Question 17 of 33 The Normal distribution with mean \( \mu=500.9 \) and standard deviation \( \sigma=10.6 \) is a good description of the total score on the Medical College Admission Test (MCAT). This is a continuous probability model for the score of a randomly chosen student. Call the score of a randomly chosen student \( X \) for short. Side-by-Side (b) Use Table A to find the probability of the event "the student chosen has a score of 510 or higher." Give your answer to four decimal places. probability: \( \square \)
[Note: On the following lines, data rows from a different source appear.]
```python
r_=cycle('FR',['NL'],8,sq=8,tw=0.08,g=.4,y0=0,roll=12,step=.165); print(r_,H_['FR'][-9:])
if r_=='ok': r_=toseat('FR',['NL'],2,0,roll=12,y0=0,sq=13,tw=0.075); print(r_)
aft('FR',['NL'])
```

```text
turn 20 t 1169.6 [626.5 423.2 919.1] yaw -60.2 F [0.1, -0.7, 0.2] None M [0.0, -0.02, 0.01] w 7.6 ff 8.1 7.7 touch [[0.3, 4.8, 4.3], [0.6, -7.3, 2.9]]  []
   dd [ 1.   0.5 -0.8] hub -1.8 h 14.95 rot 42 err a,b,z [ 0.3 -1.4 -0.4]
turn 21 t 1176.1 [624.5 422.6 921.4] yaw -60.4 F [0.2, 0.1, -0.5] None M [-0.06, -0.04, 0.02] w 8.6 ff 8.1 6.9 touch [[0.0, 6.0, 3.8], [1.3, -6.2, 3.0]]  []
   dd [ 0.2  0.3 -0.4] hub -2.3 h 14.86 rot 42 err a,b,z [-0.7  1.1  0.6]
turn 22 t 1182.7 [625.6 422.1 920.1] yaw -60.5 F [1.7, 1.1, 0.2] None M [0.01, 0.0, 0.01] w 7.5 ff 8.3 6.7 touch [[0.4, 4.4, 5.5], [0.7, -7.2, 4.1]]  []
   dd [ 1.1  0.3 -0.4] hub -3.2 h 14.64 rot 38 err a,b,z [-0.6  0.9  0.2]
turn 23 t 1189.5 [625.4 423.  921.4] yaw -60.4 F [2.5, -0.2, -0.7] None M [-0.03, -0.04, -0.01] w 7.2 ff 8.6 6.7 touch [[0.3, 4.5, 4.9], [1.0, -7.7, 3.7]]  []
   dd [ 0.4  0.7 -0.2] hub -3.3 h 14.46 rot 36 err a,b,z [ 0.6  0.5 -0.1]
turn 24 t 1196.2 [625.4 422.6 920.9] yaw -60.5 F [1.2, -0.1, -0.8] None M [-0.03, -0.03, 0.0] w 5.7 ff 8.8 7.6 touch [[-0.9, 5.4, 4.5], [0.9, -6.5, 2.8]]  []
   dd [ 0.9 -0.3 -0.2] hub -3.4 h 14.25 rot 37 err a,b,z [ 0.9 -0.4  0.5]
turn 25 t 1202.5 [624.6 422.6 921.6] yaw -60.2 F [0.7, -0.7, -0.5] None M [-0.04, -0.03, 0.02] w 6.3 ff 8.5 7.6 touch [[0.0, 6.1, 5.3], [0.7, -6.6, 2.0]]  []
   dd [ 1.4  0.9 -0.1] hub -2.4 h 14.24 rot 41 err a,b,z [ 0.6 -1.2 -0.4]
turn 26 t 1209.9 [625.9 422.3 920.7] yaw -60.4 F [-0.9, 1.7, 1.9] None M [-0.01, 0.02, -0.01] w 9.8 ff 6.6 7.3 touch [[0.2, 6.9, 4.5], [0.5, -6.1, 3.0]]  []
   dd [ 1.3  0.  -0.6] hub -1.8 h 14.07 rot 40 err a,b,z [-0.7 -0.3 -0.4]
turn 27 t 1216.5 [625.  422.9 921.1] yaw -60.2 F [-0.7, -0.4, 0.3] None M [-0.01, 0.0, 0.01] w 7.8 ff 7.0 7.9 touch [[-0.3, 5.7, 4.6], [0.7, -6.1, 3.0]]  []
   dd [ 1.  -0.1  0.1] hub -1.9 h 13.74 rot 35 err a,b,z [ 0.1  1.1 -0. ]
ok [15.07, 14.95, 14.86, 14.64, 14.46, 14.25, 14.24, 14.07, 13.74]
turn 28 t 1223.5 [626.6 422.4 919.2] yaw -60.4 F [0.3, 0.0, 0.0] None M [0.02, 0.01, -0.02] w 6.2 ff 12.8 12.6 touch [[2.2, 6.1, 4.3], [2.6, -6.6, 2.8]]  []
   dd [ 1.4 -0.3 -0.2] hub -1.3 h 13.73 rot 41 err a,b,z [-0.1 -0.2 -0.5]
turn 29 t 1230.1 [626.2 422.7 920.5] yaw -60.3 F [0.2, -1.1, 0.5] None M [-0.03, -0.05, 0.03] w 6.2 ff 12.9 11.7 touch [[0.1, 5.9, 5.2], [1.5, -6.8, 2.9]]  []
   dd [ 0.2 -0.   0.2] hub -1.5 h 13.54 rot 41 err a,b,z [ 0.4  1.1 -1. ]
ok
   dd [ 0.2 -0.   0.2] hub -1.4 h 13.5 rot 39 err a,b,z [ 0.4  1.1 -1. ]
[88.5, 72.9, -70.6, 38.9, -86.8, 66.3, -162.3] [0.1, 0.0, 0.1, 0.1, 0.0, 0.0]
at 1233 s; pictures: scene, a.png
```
To find the probability that a randomly chosen student has a score of 510 or higher, we first need to standardize the score using the formula for the standard normal variable \( Z \): \[ Z = \frac{X - \mu}{\sigma} = \frac{510 - 500.9}{10.6} \approx 0.1043. \] Next, we can look up this Z-score in the standard normal distribution table (Table A) or use a calculator that gives cumulative probabilities. Using the Z-table, we can find that the probability \( P(Z < 0.1043) \approx 0.5410 \). To find the probability of scoring 510 or higher, we need to calculate: \[ P(X \geq 510) = 1 - P(Z < 0.1043) = 1 - 0.5410 = 0.4590. \] Thus, the probability that a randomly chosen student has a score of 510 or higher is approximately \( 0.4590 \).